I’ve been building up a mental picture of retailers, stores, corporations, and so forth, according to their political and social positions. Public records reveal the true leanings of many of the “corporate leaders” behind those corporate views, but I generally won’t completely write off a store just because its CEO gave the Republican Party a large personal campaign contribution (that’s a private right of an individual). When it comes to corporations, the ideal in many cases is to remain politically neutral, while supporting worker rights and so forth. But sometimes, that is not possible. For example, when it comes to US constitutionally protected equal rights for gays and lesbians. Who the heck gave corporations a right to say “you can’t marry that person”? Well, arguably the Supreme Court has through several different rulings it never should have made, which are repugnant and disgusting and offensive to all things that are decent, but that’s another matter.

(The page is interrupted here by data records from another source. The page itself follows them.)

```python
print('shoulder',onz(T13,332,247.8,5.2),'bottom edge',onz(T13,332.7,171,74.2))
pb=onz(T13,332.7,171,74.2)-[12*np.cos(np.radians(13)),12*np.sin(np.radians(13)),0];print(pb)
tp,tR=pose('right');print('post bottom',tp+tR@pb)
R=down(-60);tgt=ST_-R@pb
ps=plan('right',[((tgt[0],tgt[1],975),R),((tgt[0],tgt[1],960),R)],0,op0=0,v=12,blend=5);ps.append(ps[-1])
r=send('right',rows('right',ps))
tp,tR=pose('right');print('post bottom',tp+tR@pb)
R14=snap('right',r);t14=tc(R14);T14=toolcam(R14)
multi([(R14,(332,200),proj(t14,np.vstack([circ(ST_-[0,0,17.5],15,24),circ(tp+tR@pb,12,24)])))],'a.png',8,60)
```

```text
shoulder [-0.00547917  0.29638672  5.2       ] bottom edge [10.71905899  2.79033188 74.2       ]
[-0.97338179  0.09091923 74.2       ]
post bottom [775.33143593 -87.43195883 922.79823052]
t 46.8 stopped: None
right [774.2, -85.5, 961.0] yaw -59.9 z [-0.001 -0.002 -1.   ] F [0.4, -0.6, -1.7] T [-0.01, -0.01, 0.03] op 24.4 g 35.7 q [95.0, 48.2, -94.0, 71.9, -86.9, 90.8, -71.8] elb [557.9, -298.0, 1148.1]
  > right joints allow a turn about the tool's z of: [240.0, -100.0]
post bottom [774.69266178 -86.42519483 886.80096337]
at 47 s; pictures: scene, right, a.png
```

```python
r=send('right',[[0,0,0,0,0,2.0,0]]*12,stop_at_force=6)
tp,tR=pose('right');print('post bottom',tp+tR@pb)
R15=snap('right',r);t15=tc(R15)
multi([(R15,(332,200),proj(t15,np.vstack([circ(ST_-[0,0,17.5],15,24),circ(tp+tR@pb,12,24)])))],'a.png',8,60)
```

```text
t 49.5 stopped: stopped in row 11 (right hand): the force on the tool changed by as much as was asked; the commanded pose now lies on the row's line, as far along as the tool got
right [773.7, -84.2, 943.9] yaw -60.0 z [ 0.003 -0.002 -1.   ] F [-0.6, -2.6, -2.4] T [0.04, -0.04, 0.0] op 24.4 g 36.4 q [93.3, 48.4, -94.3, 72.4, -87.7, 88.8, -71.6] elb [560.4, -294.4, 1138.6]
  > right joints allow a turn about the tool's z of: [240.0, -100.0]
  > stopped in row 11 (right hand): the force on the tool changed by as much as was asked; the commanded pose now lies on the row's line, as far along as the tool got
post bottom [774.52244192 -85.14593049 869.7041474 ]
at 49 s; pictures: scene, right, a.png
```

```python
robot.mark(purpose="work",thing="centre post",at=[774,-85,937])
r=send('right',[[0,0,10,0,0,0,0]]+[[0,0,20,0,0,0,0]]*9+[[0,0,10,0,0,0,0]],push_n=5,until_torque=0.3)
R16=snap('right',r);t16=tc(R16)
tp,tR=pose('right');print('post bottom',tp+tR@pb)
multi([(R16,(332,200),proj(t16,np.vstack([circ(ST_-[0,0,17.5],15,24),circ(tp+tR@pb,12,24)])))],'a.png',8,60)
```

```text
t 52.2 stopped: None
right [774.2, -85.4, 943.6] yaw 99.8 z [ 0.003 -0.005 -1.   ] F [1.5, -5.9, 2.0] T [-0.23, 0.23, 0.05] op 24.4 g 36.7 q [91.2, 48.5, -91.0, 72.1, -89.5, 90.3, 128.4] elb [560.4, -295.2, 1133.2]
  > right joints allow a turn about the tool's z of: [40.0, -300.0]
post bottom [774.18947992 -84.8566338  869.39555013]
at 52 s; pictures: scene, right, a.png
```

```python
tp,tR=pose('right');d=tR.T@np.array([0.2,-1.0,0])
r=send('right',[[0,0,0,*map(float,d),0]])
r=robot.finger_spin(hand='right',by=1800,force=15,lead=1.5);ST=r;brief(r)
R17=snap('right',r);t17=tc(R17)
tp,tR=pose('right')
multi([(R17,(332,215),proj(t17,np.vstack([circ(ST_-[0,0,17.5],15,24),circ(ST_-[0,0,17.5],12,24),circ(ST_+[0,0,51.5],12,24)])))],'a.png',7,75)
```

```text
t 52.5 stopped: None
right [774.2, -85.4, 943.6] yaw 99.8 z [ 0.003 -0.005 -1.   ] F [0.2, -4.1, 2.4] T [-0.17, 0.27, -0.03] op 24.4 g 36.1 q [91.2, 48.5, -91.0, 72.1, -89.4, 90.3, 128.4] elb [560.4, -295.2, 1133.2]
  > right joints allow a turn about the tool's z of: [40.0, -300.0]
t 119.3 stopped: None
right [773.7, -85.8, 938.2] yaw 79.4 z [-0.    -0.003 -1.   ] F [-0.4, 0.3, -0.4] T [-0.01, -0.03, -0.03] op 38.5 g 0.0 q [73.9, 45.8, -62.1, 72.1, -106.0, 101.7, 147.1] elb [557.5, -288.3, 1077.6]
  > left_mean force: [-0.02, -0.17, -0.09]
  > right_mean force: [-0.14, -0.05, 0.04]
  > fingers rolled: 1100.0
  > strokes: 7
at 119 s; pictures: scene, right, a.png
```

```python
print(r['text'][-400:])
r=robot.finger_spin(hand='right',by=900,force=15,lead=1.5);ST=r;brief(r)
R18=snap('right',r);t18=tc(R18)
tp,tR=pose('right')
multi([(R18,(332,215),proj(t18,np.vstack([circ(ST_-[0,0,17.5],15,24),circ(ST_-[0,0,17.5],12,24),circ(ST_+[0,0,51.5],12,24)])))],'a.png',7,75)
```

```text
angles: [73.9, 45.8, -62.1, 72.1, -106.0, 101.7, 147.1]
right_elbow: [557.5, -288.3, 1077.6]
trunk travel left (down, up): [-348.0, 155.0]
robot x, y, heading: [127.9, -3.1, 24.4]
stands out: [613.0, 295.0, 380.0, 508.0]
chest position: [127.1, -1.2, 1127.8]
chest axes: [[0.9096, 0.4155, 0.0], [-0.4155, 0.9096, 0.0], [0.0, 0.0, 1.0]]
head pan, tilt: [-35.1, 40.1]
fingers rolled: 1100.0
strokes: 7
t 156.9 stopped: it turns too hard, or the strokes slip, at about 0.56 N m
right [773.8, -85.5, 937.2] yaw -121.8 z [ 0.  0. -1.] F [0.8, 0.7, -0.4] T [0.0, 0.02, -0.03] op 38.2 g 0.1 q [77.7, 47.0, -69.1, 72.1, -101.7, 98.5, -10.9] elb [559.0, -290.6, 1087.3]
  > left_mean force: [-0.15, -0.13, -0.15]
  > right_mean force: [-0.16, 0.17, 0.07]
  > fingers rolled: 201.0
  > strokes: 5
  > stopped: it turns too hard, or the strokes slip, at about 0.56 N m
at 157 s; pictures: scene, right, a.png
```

Anyway. I have my political preference, and others have theirs. I’d rather it didn’t have to impact where I buy my toiletries, but it sadly does. You wouldn’t catch me dead shopping in Walmart for many different reasons, but I thought I was reasonably safe with Target. But when a company starts getting involved in State elections by supporting an anti-gay governor, then it isn’t red targets I see, but red flags. I haven’t been to Target since this little debacle and I’m trying to decide if I’m willing to go there again. I suspect I may find their apology acceptable this time.

There’s a bigger issue though. I can’t boycott everywhere, but that’s not the crux of the matter. The crux is that I’m really not comfortable with the way the Roberts Court have totally fucked us all over and allowed for corporations to give unlimited donations to future elections. This is only going to be the start. You can bet it’s going to get a lot worse in the months and years ahead as a money free-for-all decides who gets their image shoved in voter faces the longest.


One Response to “On Boycotting”

  1. Pete Zaitcev says:

    I absolutely love how Wal-Mart goes batshit to get in bed with liberals and does every imaginable liberal thing (except, you know, closing down and letting inefficient “mom and pop” stores put poor back into poverty because they are get hurt with retail overhead the most), but then liberals continue to hate them. It’s de-li-cious.